9 1/2 Weeks (2001) from Johnny Web (Uncle Scoopy; Greg Wroblewski) and Tuna
|Whoa! A film nominated for several razzies which also got three and a half stars from Roger Ebert. Huh?||
|That gives you an idea of the kind of
controversy which has always surrounded director Adrian Lyne. Is there
any director who generates more discussion with his films? Fatal
Attraction, Indecent Proposal, Lolita, Flashdance. I suppose in every one of those
cases, there were reviewers who found them to be exploitative junk and
other reviewers who found them to be masterpieces. When Indecent
Proposal came out, even people who never saw the film discussed whether
a woman should have taken the deal (a million bucks for a night with
Robert Redford).

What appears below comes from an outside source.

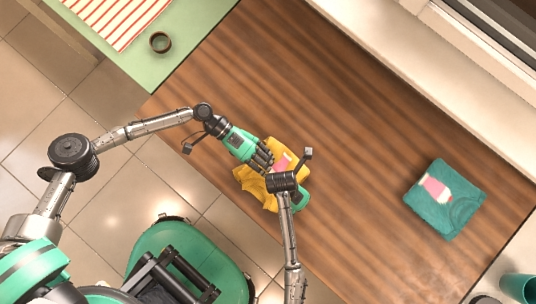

When Fatal Attraction came out, feminists and moralists
defended the persistence of the psycho bitch from hell as a deserved
comeuppance for Michael Douglas's sexual dalliance. And Lolita -
I think that Lyne is a bit of a poet. His favorite subject, like many or most poets, is love. And his recurring them is that love magnifies everything. It makes the rain and snow seem beautiful and sensuous. It makes the food and wine taste better, the music sound sweeter, the stars shine brighter, the laughter louder and giddier. Those are the positives. It also magnifies the doubts, the disappointments, and the pain. It most often ends in intense sadness for one or more parties. In Lyne's world, people crave love, exult in its mysteries, bathe in its embrace, but almost always end up sadder. Look at the characters in Lyne's films. In Lolita, Humbert Humbert pays for his lust with love sickness, and Quilty pays with his life. In this film, Rourke and Basinger end up in tears. In Faithless, Diane Ladd's lust ends up causing her lover's death and turns her gentle husband into a homicidal maniac. In Indecent Proposal, Redford ends up sad and alone in his enormous mansion. In Fatal Attraction's original ending, later changed, Close ends up dead and Douglas ends up being arrested for her murder (she framed him).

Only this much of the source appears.